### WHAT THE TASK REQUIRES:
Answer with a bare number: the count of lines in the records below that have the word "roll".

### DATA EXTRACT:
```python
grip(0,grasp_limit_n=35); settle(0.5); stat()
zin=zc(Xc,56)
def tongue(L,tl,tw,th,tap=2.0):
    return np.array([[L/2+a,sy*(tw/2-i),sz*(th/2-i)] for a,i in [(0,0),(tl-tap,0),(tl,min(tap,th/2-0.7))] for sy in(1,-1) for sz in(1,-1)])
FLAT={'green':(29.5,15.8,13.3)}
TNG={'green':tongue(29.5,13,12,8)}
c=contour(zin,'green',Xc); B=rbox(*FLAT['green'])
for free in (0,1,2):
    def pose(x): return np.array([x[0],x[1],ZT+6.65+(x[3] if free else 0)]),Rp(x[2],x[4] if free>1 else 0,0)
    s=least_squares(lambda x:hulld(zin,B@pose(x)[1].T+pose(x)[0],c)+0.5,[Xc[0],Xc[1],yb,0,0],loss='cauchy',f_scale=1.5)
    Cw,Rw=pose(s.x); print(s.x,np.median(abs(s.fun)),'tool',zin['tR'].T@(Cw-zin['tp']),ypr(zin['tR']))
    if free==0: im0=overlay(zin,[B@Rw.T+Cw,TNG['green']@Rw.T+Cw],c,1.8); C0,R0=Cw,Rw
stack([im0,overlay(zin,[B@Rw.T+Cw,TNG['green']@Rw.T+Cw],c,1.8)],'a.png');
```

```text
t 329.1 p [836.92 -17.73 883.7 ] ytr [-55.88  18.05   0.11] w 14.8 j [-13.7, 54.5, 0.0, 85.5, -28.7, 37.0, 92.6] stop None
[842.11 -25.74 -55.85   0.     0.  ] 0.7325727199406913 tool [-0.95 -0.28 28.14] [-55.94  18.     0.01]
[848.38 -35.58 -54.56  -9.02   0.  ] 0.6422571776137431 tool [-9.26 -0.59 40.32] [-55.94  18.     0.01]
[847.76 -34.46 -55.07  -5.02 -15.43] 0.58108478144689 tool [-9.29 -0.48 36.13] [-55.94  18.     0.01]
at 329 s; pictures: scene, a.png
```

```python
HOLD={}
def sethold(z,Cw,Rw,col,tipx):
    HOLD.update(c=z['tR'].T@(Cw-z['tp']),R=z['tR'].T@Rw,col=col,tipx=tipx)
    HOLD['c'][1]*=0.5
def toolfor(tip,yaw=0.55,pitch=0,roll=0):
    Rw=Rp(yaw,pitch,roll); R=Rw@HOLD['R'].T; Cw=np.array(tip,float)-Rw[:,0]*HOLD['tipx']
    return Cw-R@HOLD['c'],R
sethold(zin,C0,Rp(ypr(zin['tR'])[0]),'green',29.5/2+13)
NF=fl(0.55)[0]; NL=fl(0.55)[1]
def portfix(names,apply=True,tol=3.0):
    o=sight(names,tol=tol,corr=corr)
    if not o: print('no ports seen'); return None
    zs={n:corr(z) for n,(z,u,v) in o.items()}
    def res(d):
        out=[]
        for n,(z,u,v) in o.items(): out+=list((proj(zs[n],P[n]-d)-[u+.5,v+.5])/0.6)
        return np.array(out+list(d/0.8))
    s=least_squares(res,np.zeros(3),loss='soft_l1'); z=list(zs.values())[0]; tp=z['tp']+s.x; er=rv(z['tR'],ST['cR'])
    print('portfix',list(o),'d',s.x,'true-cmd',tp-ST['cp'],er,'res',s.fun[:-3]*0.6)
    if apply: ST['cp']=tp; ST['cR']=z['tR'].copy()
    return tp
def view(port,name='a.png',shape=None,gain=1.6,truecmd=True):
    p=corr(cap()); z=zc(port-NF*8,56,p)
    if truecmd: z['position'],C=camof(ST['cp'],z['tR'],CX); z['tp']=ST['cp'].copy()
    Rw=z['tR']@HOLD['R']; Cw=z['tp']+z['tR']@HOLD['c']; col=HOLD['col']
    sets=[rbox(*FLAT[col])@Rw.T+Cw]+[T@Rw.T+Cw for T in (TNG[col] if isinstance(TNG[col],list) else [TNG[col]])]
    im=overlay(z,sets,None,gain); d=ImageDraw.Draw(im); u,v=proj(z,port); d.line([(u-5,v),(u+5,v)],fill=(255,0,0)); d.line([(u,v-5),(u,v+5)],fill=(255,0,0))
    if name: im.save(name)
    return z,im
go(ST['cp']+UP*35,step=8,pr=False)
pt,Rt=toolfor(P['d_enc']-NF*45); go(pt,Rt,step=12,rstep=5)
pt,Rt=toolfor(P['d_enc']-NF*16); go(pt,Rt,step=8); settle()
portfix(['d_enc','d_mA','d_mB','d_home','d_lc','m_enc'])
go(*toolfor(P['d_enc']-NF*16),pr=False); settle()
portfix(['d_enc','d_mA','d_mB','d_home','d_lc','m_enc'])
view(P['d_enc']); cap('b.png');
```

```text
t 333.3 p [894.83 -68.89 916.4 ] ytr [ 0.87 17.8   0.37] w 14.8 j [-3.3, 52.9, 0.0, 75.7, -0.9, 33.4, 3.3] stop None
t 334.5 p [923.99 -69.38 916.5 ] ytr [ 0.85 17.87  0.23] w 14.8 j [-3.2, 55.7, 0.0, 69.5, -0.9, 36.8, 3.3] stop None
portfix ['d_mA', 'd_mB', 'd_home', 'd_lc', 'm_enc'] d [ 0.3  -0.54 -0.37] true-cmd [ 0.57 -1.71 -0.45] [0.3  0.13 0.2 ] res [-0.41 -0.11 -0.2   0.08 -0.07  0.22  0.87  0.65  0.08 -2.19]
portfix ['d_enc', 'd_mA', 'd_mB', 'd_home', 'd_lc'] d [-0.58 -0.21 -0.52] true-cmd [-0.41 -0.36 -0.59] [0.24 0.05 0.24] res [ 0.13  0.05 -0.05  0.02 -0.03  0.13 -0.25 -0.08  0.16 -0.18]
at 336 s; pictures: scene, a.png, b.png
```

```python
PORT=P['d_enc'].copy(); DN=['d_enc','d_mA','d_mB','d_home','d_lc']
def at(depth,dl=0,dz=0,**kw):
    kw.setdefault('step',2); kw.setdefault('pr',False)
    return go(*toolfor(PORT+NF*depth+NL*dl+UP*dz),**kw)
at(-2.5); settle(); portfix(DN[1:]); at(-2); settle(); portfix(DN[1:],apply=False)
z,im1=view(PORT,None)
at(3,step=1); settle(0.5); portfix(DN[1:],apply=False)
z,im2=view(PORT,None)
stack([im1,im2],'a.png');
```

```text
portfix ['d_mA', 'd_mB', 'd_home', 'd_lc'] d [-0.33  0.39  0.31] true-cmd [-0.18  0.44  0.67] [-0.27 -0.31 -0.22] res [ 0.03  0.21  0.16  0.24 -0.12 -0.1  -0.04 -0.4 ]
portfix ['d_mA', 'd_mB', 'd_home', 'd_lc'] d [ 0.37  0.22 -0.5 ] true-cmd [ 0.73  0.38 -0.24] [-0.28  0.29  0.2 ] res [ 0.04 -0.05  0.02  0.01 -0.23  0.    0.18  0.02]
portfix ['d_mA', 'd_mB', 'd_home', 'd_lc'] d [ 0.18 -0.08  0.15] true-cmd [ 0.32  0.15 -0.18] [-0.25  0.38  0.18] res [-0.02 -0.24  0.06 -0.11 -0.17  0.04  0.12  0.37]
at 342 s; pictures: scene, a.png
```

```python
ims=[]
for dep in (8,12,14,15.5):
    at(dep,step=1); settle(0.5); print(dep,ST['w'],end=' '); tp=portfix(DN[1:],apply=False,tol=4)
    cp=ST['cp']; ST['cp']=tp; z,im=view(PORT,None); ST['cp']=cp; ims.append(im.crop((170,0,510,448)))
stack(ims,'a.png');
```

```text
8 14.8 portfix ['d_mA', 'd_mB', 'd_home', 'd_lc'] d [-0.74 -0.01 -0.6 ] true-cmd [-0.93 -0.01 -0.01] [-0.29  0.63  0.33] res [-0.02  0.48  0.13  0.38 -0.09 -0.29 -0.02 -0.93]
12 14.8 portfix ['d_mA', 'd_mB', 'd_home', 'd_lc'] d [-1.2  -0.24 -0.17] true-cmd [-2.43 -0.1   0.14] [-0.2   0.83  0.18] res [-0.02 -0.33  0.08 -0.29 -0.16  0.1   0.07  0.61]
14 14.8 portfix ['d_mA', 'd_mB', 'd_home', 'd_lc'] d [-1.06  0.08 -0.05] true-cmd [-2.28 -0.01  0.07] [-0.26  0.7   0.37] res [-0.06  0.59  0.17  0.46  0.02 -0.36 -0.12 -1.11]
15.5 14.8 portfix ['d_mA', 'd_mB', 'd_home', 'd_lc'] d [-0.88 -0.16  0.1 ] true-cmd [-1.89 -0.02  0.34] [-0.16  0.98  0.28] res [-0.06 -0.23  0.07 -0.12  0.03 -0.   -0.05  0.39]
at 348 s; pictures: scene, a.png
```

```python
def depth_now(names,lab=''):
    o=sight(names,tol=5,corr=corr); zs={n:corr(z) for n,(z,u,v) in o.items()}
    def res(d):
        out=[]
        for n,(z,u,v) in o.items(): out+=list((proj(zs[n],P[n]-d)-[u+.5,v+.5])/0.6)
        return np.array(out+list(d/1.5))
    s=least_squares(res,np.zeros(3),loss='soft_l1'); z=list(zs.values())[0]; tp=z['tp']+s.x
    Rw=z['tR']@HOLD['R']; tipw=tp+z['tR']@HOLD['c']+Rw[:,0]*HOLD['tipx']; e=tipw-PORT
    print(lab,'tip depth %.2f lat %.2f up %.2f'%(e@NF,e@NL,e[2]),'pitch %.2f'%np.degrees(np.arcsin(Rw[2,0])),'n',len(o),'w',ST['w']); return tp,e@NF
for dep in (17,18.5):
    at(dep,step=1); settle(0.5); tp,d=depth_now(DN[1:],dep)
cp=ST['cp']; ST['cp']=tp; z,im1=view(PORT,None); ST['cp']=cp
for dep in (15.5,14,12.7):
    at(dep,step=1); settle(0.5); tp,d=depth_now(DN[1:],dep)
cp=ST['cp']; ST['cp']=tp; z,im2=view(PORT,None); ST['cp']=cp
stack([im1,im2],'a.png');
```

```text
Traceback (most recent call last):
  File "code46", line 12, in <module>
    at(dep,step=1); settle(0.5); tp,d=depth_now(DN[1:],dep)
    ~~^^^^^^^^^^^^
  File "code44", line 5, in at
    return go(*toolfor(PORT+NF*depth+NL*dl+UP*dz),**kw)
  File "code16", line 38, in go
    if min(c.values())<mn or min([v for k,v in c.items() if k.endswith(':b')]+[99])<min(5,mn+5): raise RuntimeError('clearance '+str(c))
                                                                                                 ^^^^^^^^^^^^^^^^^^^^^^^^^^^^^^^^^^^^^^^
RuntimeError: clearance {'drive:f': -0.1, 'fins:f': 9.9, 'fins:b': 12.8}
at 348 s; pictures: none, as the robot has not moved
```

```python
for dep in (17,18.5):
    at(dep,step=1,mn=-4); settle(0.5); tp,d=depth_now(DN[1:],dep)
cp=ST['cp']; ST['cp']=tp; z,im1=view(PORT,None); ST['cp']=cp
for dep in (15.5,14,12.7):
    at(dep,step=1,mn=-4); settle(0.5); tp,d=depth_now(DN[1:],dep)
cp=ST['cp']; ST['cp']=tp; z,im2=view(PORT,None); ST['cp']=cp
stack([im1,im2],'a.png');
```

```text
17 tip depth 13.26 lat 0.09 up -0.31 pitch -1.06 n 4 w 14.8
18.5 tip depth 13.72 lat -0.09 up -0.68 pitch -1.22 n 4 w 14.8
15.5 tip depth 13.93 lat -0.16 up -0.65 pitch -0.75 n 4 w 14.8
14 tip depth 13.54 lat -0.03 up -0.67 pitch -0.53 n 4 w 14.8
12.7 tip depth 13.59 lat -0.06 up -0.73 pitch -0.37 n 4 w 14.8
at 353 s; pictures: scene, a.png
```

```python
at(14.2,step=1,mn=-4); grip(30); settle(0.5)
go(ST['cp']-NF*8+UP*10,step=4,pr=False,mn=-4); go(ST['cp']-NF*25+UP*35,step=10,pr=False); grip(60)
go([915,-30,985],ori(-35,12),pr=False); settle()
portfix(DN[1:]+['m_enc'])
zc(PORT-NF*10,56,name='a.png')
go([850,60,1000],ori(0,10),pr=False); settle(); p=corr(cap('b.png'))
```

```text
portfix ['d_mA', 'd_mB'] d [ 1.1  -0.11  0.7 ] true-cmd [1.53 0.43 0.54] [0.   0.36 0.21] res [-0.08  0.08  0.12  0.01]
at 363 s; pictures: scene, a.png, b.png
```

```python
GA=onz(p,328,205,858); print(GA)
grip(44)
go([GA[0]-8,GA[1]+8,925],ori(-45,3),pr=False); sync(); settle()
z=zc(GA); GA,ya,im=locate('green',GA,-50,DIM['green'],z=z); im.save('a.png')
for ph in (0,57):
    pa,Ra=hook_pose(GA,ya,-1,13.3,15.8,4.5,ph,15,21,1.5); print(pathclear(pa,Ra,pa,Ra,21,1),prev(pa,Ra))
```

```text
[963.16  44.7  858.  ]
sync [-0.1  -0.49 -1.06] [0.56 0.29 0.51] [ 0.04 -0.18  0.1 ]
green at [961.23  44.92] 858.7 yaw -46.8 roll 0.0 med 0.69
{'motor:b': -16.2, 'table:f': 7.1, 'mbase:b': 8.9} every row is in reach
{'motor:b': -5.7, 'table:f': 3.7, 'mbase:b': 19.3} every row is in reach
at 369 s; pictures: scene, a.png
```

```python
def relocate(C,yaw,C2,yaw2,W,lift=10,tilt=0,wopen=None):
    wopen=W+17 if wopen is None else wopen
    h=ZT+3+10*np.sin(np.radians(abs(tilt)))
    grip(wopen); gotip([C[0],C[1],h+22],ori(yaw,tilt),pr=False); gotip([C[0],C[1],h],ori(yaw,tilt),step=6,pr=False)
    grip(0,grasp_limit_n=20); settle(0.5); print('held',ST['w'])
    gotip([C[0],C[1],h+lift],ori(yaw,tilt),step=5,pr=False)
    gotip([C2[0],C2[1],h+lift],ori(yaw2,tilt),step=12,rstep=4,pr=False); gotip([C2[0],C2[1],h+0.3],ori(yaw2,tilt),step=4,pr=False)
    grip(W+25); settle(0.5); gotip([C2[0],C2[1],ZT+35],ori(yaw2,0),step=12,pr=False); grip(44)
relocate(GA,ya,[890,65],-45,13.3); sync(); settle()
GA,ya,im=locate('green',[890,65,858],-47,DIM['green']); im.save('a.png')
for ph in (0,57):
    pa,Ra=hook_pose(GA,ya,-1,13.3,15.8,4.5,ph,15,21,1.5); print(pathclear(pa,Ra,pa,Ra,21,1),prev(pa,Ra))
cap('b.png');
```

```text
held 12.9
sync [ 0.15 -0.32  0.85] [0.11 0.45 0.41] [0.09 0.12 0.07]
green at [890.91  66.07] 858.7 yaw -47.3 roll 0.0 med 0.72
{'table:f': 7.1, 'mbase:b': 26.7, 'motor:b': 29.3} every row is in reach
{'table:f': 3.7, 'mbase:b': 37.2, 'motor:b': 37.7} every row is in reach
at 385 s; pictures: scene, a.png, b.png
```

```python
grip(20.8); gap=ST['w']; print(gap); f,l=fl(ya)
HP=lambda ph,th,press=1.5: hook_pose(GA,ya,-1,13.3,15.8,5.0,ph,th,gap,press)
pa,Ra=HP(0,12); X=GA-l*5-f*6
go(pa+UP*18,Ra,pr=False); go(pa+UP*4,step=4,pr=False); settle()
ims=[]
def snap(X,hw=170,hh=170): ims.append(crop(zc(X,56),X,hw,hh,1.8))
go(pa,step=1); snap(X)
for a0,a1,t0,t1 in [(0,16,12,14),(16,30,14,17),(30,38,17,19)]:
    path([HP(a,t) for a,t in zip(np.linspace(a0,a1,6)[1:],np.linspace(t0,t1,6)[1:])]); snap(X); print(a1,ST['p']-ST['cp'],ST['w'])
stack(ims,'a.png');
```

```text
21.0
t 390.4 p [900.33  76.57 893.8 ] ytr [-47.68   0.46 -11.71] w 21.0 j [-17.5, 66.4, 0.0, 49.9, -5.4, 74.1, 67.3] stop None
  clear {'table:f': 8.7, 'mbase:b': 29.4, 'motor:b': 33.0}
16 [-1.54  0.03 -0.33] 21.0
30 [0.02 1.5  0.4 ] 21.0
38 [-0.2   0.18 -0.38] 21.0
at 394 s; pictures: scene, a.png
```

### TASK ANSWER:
4